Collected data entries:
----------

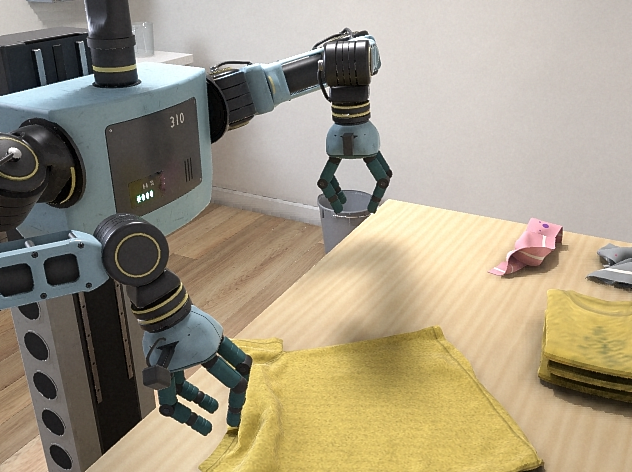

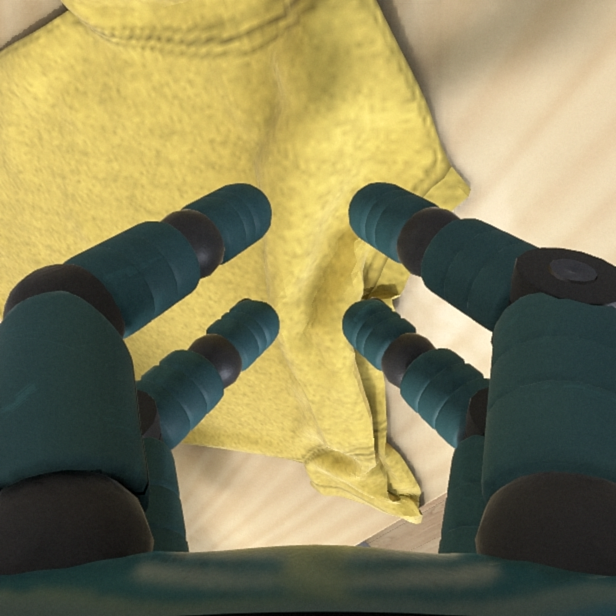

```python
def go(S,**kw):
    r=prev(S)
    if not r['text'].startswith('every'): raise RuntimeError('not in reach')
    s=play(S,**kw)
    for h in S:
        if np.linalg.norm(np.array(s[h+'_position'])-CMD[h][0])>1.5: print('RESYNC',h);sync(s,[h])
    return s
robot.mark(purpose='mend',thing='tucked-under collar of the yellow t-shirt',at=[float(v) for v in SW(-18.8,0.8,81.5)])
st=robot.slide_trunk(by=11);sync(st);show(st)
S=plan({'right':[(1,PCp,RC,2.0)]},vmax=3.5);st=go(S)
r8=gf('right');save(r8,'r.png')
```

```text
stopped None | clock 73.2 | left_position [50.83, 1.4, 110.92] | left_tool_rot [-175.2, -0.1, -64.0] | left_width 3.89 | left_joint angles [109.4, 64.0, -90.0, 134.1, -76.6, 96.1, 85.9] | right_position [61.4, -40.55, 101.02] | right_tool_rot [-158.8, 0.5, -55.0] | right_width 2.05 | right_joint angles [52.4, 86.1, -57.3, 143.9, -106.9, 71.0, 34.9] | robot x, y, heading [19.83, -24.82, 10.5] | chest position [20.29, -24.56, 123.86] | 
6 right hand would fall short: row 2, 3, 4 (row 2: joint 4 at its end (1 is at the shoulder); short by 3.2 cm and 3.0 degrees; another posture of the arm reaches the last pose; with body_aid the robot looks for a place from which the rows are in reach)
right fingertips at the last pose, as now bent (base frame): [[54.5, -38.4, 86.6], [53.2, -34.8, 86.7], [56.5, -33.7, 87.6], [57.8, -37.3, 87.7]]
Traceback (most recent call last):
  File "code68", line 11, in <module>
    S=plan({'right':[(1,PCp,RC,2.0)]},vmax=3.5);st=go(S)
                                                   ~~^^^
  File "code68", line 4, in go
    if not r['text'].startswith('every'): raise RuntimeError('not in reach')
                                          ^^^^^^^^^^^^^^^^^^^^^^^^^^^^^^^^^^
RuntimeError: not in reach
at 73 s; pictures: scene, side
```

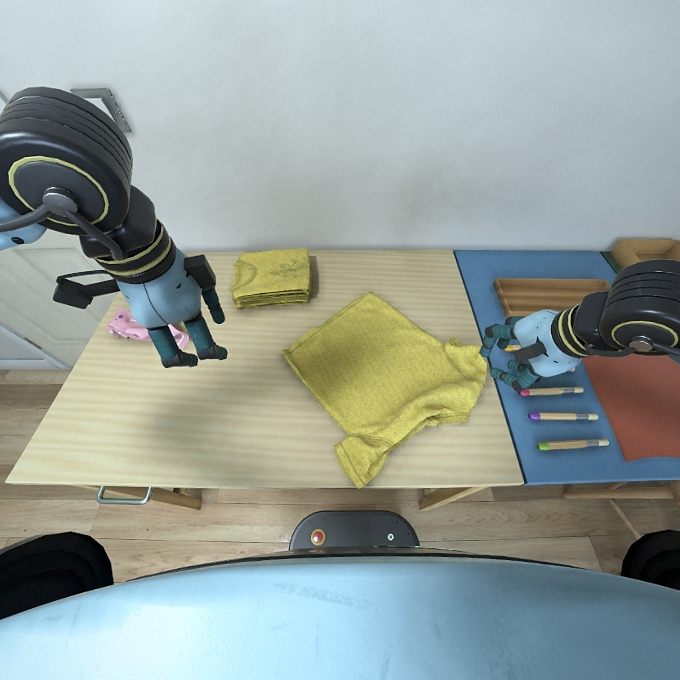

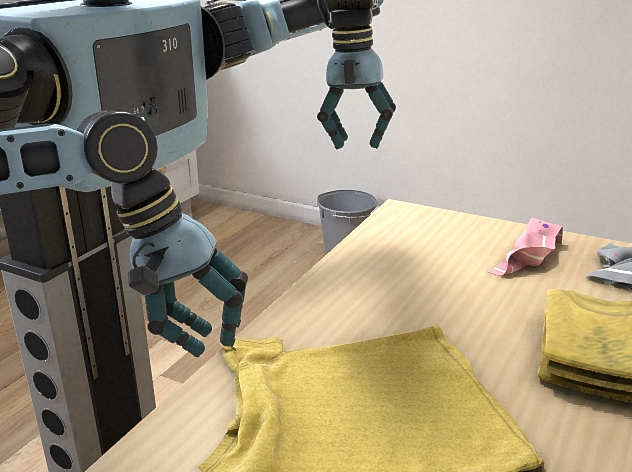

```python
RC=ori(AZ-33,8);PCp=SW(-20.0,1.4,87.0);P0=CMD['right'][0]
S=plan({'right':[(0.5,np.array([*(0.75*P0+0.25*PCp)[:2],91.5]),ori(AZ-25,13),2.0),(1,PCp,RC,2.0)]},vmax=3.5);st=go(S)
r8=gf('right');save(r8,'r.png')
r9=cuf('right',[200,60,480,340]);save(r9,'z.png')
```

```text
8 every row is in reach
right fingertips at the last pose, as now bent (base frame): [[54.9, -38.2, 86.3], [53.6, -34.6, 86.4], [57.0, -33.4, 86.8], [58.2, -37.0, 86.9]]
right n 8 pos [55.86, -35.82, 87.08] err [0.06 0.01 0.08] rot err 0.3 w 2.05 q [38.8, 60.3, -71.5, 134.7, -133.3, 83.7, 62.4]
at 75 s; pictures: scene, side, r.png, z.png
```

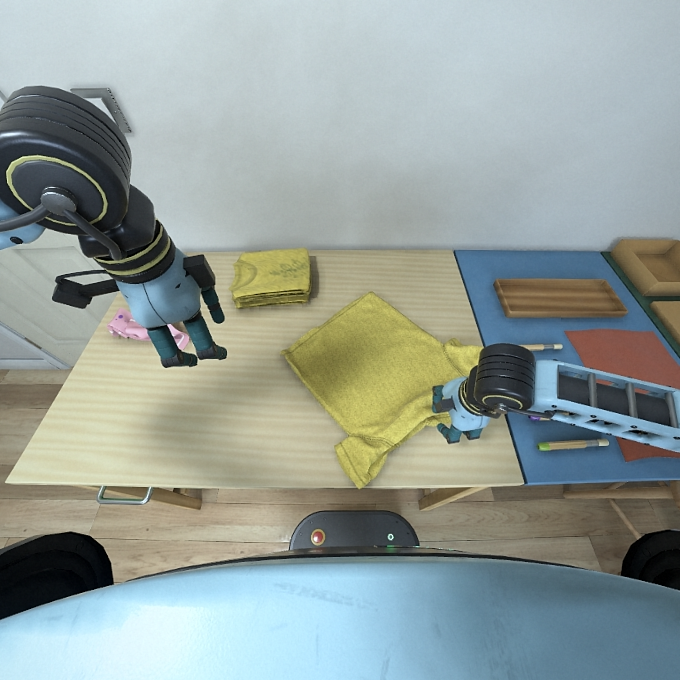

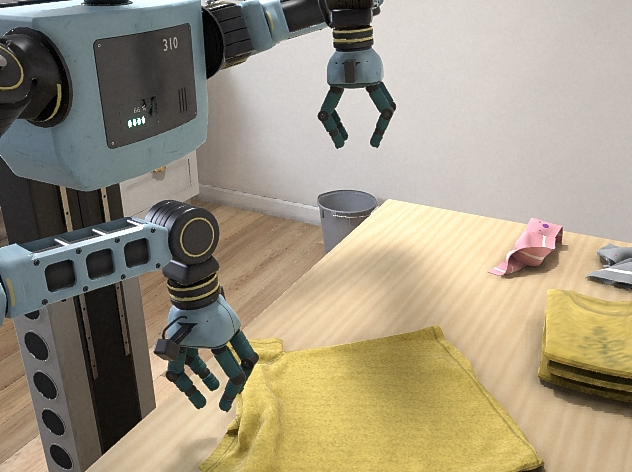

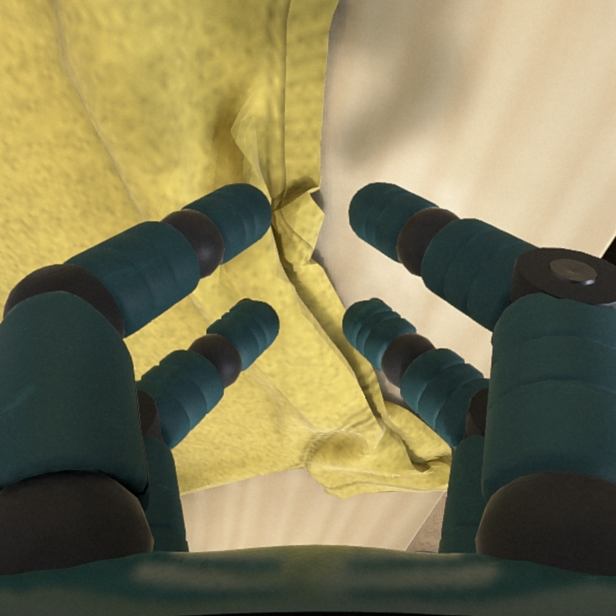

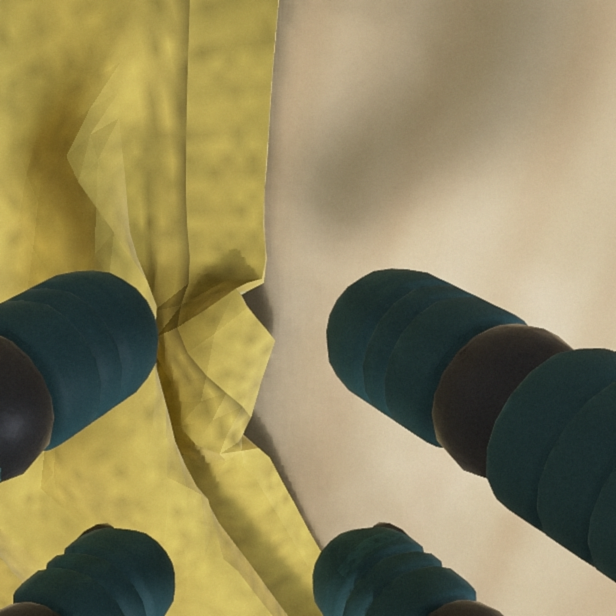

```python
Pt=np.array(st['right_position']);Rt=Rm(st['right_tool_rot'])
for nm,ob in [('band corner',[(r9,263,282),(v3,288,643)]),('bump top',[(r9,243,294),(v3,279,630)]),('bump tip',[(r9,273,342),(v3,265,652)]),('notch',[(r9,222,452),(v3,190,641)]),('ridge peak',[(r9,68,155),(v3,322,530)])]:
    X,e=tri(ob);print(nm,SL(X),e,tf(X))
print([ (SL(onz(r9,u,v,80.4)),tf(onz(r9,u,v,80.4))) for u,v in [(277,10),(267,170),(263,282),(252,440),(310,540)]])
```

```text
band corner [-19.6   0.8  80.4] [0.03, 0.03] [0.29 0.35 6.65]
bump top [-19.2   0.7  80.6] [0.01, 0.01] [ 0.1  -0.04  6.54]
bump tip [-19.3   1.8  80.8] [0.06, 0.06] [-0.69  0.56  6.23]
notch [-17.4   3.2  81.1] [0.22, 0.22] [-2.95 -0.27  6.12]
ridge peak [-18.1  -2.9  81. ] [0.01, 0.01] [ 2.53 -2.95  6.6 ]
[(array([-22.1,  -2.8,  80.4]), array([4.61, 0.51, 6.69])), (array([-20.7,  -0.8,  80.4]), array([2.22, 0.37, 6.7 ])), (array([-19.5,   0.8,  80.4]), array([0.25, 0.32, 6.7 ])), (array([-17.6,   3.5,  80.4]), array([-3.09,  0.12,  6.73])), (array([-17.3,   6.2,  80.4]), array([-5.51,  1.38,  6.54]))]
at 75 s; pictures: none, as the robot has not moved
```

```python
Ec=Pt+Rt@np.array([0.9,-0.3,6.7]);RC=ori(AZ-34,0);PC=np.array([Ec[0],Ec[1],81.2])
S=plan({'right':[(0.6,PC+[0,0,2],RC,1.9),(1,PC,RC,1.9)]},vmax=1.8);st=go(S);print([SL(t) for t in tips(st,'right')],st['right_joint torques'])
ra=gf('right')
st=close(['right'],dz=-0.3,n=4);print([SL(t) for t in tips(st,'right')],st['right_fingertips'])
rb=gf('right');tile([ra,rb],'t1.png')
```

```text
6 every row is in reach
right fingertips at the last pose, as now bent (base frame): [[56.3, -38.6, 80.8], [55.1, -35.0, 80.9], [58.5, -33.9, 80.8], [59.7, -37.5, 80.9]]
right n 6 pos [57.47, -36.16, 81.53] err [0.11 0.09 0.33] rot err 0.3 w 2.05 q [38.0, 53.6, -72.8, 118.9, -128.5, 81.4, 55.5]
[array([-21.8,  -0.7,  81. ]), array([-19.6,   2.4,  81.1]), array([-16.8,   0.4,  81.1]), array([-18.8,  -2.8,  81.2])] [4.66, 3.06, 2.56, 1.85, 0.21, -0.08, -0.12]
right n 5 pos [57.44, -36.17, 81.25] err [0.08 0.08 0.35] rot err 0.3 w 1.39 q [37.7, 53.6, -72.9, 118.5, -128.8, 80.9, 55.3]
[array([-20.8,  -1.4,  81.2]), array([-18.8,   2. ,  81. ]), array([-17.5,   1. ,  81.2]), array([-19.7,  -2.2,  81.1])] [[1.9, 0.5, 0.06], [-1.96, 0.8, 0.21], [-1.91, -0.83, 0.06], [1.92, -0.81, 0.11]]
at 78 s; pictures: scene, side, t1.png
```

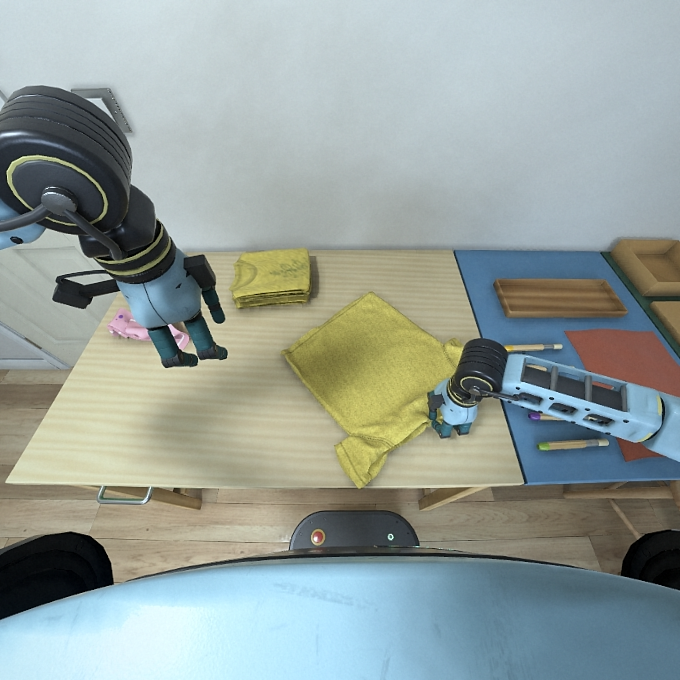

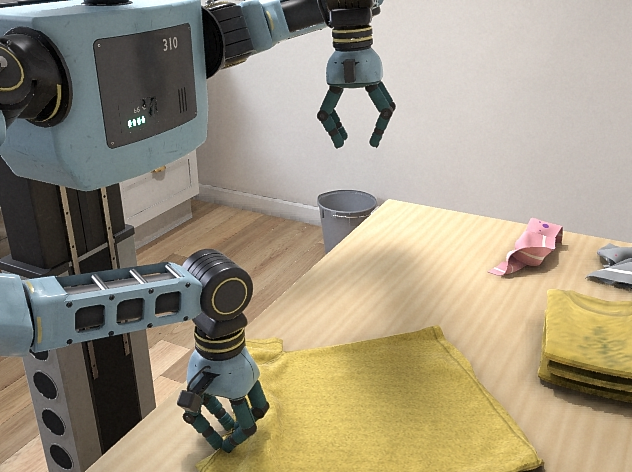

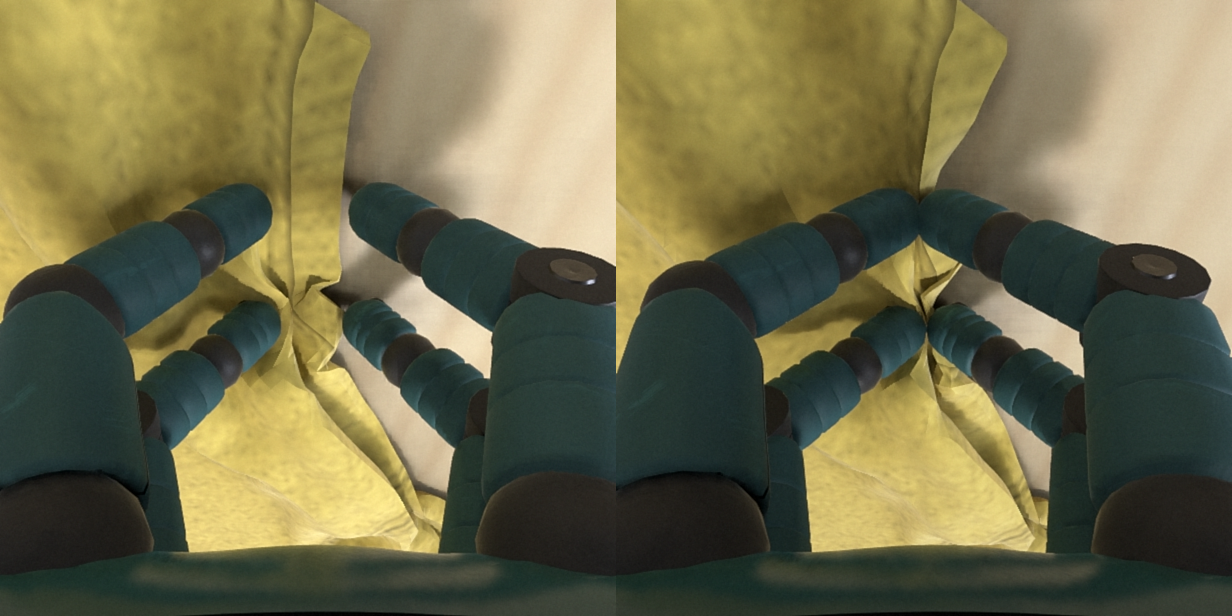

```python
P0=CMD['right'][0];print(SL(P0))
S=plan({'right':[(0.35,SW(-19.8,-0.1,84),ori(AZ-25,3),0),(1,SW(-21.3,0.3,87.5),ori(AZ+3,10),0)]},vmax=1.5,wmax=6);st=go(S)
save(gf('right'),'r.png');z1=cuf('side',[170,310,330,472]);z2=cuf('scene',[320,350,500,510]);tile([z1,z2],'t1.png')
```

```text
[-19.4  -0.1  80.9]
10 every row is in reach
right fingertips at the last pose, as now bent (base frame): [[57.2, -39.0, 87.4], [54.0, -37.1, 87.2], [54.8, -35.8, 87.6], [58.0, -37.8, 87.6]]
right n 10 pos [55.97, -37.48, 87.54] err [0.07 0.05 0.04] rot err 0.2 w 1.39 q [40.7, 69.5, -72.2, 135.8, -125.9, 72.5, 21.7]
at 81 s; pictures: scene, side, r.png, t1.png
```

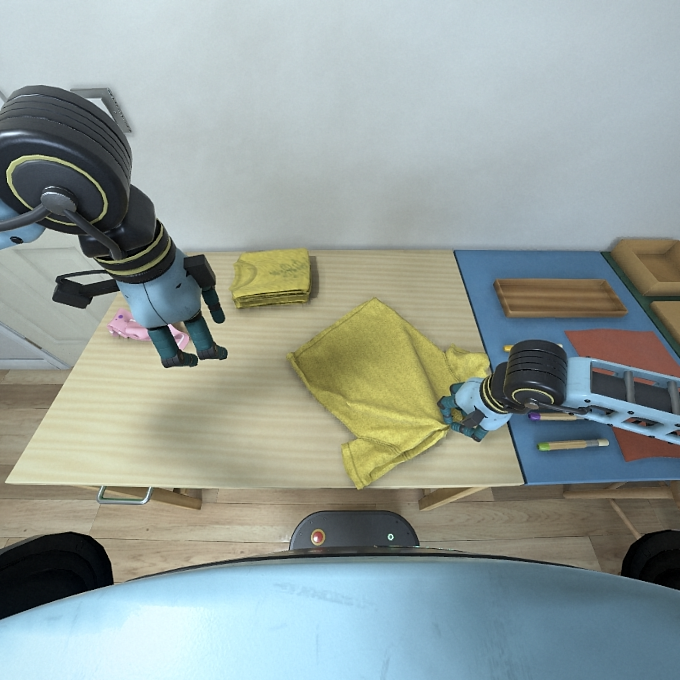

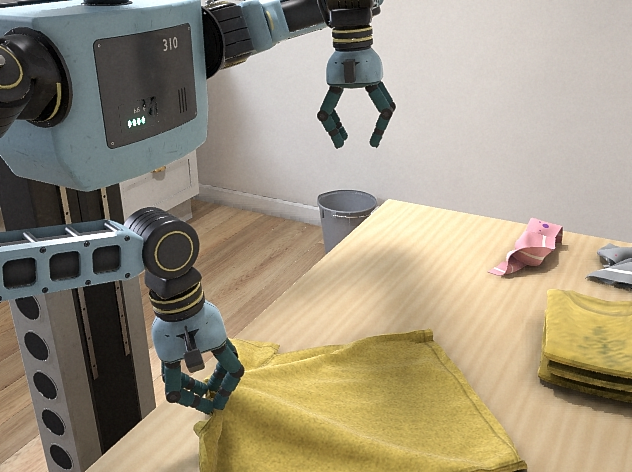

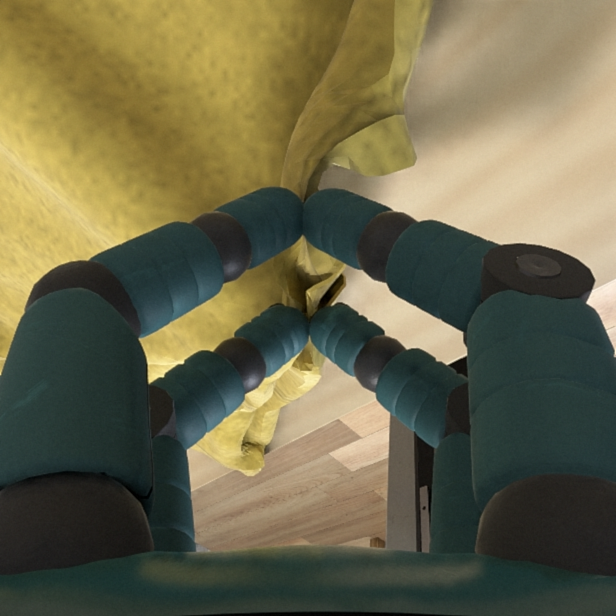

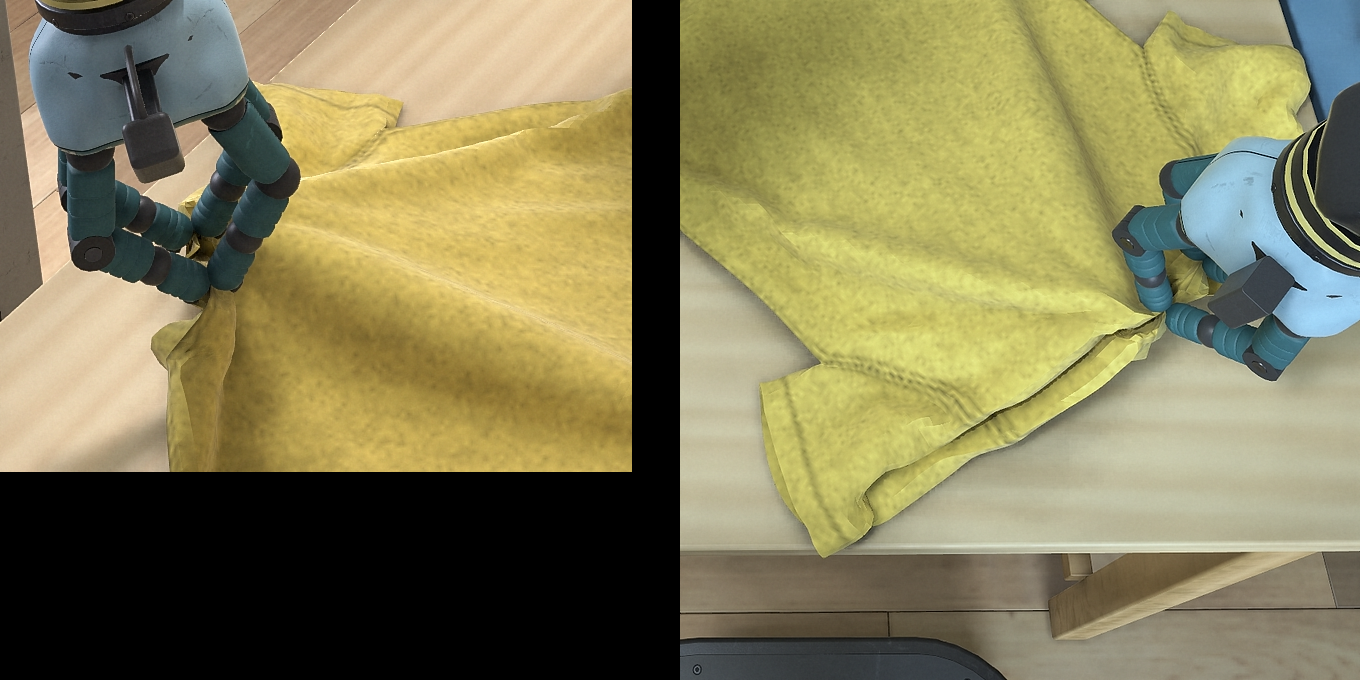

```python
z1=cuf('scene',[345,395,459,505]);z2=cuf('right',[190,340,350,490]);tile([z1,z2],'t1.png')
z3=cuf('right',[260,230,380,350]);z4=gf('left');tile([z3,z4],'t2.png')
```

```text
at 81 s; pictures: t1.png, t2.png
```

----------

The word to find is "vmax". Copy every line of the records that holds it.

S=plan({'right':[(1,PCp,RC,2.0)]},vmax=3.5);st=go(S)
    S=plan({'right':[(1,PCp,RC,2.0)]},vmax=3.5);st=go(S)
S=plan({'right':[(0.5,np.array([*(0.75*P0+0.25*PCp)[:2],91.5]),ori(AZ-25,13),2.0),(1,PCp,RC,2.0)]},vmax=3.5);st=go(S)
S=plan({'right':[(0.6,PC+[0,0,2],RC,1.9),(1,PC,RC,1.9)]},vmax=1.8);st=go(S);print([SL(t) for t in tips(st,'right')],st['right_joint torques'])
S=plan({'right':[(0.35,SW(-19.8,-0.1,84),ori(AZ-25,3),0),(1,SW(-21.3,0.3,87.5),ori(AZ+3,10),0)]},vmax=1.5,wmax=6);st=go(S)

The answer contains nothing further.